Хьюго Брокл и Полли уже ссорились.
– По-моему, это безобразие, – говорила Полли, и ее лицо покраснело от гнева, – вести войну против бедных.
– Но Свободные Британцы не ведут войны против бедных.
– Нет, ведут.
– Нет, не ведут, – сказал Хьюго. – Почитайте речи Уэбли.
– Я читаю только о его действиях.
– Но они не расходятся с его словами.
– Расходятся.
– Нет, не расходятся. Он борется только против диктатуры одного класса.
– Класса бедных.
– Любого класса, – серьезно настаивал Хьюго. – В этом – вся задача. Классы должны быть одинаково сильными. Сильный рабочий класс, требующий повышения заработной платы, побуждает буржуазию к активности.

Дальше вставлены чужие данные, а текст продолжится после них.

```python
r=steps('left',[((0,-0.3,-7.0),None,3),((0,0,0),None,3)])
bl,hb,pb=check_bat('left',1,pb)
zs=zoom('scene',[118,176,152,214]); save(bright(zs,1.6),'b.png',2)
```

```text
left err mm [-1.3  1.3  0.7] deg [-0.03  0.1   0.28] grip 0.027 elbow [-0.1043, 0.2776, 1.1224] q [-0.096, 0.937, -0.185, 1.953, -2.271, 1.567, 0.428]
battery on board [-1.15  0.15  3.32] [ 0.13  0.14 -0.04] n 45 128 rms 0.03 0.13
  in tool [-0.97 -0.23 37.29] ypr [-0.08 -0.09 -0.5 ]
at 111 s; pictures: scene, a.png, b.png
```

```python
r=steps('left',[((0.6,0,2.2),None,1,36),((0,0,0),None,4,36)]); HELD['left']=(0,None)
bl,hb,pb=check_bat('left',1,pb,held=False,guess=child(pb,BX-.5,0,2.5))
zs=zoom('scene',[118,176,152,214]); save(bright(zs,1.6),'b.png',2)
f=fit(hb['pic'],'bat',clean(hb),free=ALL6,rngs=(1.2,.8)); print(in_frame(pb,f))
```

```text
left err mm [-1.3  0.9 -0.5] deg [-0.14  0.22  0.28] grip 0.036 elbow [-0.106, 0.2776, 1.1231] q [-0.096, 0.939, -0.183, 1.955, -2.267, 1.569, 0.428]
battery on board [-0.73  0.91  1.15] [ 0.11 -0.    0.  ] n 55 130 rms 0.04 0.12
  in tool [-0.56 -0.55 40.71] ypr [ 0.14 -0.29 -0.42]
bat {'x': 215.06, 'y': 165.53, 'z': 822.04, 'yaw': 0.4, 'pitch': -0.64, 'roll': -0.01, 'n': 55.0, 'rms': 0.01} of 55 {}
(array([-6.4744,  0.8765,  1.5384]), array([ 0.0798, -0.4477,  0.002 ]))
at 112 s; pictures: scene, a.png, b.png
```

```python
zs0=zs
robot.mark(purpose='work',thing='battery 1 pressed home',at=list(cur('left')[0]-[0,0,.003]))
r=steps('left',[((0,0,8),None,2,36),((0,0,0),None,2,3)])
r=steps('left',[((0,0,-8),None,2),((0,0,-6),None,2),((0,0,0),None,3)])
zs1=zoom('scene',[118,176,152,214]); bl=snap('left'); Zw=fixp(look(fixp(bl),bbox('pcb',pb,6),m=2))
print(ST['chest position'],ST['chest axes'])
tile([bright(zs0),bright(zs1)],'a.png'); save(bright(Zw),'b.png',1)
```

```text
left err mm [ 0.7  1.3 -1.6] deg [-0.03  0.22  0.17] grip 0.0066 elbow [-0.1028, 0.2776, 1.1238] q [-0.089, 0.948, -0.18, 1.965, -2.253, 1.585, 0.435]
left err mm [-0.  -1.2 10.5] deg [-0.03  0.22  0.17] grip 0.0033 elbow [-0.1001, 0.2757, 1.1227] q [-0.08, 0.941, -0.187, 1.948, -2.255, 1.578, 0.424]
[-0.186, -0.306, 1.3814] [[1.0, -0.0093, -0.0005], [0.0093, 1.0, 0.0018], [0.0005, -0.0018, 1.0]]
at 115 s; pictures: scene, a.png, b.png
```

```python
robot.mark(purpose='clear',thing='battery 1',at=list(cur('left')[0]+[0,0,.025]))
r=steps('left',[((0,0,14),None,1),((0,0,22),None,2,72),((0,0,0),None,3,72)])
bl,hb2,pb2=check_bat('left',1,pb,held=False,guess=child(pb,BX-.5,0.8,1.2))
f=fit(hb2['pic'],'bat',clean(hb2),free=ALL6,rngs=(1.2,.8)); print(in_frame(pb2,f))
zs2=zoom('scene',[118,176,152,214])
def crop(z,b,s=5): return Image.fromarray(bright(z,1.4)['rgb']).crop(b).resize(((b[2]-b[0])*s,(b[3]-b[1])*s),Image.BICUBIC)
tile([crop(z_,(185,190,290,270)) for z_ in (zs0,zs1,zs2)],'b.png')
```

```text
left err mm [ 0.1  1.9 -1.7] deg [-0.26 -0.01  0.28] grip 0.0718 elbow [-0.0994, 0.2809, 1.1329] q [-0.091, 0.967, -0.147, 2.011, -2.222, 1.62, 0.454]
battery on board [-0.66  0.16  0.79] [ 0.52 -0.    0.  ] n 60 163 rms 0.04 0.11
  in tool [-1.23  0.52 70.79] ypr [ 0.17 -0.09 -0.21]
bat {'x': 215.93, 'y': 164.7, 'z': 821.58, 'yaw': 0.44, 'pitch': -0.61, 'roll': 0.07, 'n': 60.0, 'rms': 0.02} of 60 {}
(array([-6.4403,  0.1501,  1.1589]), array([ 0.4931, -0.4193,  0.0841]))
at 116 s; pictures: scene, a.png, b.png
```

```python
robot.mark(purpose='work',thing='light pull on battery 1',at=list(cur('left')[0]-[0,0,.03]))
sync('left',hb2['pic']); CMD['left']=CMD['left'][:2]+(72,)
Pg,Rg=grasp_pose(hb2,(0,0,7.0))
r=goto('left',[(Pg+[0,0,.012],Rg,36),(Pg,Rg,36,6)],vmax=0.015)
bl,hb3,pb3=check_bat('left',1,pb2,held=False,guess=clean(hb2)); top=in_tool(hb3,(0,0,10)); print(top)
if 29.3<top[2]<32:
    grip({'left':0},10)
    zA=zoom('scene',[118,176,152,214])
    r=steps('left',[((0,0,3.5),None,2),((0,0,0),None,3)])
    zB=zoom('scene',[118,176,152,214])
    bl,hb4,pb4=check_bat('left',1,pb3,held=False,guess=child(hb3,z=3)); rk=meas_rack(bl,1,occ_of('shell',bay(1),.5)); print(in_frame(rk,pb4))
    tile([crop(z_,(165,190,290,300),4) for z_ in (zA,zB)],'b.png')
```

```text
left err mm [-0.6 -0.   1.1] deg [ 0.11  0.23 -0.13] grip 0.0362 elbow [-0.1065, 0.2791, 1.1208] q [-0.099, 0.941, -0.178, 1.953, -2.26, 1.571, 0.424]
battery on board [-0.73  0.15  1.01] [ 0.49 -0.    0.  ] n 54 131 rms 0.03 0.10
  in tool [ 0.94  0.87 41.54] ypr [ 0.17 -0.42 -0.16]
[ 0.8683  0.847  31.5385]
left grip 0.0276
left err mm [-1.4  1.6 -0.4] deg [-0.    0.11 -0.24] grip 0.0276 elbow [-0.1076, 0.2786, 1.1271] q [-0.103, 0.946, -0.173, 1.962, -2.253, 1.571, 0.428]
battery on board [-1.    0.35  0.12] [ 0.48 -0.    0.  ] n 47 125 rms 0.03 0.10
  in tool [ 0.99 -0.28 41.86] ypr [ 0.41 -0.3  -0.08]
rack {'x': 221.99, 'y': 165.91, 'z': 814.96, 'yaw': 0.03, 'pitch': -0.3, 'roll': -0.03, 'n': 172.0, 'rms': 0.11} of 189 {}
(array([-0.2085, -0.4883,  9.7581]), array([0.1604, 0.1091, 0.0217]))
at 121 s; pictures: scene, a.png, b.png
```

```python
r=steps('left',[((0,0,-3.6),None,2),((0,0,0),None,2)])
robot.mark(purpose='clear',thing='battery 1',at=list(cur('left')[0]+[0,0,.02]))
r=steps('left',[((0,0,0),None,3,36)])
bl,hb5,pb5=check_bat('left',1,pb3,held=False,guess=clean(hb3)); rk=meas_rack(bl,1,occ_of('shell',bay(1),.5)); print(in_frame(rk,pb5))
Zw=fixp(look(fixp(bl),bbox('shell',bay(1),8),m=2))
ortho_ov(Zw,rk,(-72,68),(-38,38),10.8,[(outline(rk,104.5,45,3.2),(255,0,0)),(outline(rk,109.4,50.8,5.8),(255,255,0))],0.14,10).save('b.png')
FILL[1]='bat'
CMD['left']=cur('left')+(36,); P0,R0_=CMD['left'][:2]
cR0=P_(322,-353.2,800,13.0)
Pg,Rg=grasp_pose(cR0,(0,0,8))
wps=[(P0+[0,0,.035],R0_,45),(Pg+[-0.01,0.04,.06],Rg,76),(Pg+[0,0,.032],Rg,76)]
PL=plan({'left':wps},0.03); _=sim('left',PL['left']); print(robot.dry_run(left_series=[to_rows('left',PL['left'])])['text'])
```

– Как блохи собаку, – заметила Полли и засмеялась; к ней вернулось хорошее настроение. Когда ей приходило в голову что-нибудь очень смешное, она никак не могла удержаться и не высказать этого, даже когда она была настроена серьезно или, как в данном случае, когда она злилась.
– Ей так или иначе придется быть изобретательной и прогрессивной, – продолжал Хьюго, изо всех сил стараясь выразить свою мысль как можно ясней. – Иначе она не сумеет платить рабочим, сколько они требуют, и в то же время извлекать прибыль. А с другой стороны, сильная и разумная буржуазия только полезна для рабочих, потому что она обеспечивает правильное руководство и правильную организацию. В результате рабочие имеют более высокий заработок и живут в мире и довольстве.
– Аминь, – сказала Полли.
– Следовательно, диктатура одного класса – нелепость, – продолжал Хьюго. – Уэбли хочет не уничтожить классы, а укрепить их. Он хочет, чтобы они жили в состоянии постоянного напряжения: каждый тянет в свою сторону, и в государстве устанавливается равновесие. Ученые говорят, что так работают органы нашего тела. Они живут в состоянии, – он замялся, он покраснел, – враждебного сожительства.
– Крепко сказано!
– Простите, – извинился Хьюго.
– Все равно, – сказала Полли, – он против стачек.
– Потому что стачки – это глупость.
– Он против демократии.
– Потому что при ней к власти приходят негодные элементы. Он хочет, чтобы правили лучшие.
– Он сам, например, – саркастически сказала Полли.
– Ну так что ж? Если бы вы только знали, какой он замечательный человек! – Хьюго становился восторженным: последние три месяца он был одним из адъютантов Уэбли. – Таких людей я еще никогда не встречал.
Полли с улыбкой слушала его излияния. Она чувствовала себя гораздо более взрослой, чем он. В школе она так же относилась к преподавательнице домашнего хозяйства и говорила о ней в таком же тоне. И все-таки его преданность вождю нравилась ей.